Which of the following statements best describes the uncertainty associated with a 95% confidence interval for a population proportion, computed from a simple random sample?

A. We don't know whether the particular confidence interval is successful or not, but 95% of researchers are happy using this type of interval.

B. The 95% confidence interval successfully captures the true population proportion; we just don't know where in the interval it may actually be.

C. We don't know whether the particular confidence interval is successful or unsuccessful, but the success rate of the confidence interval procedure over all possible samples that could have been drawn is 95%.

D. The confidence interval successfully captures 95% of the true values of the population proportion.

I'll give you a hint to help you make the selection:

A 95% confidence interval means that there is a 95% probability that the true population proportion lies within the confidence interval.

DEzef

B. The 95% confidence interval successfully captures the true population proportion; we just don't know where in the interval it may actually be.

The correct answer is B. The 95% confidence interval successfully captures the true population proportion; we just don't know where in the interval it may actually be.
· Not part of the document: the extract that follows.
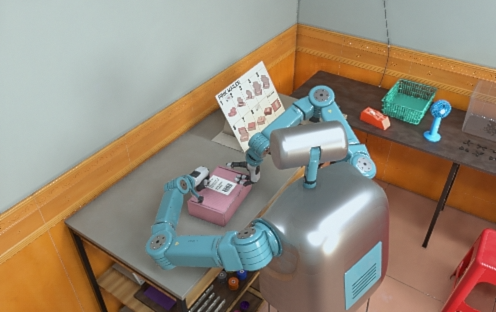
To understand why this is the correct answer, let's first define what a confidence interval is. A confidence interval is a range of values that is constructed based on a sample statistic and is used to estimate an unknown population parameter. In this case, the population parameter is a population proportion.
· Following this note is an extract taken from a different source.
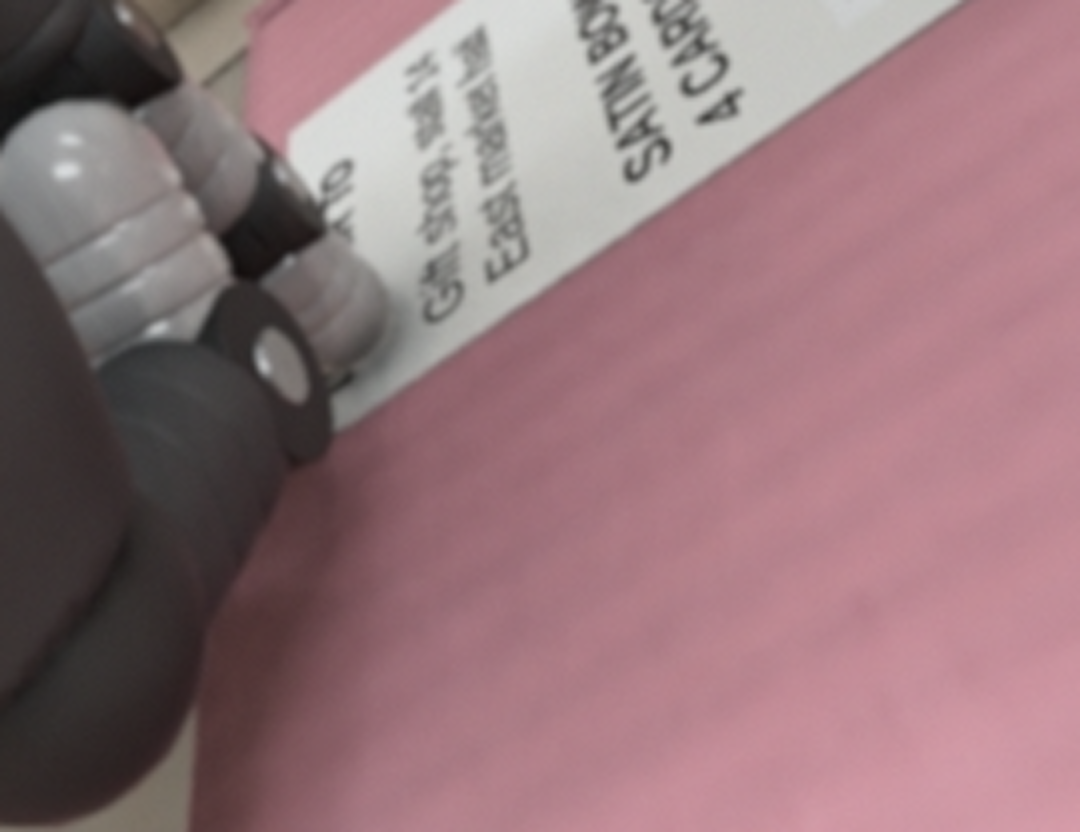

When we calculate a confidence interval, we use a specific level of confidence, in this case, 95%. This means that if we were to repeat the sampling and confidence interval process many times, approximately 95% of those intervals would contain the true population proportion.

However, it's important to note that for any one particular confidence interval, we don't know if it includes the true population proportion or not. This is the uncertainty associated with the confidence interval. It's like saying we have a range of possible values where the true population proportion may lie, but we cannot say with certainty the exact value within that range.

So, statement B accurately describes the uncertainty associated with a 95% confidence interval for a population proportion.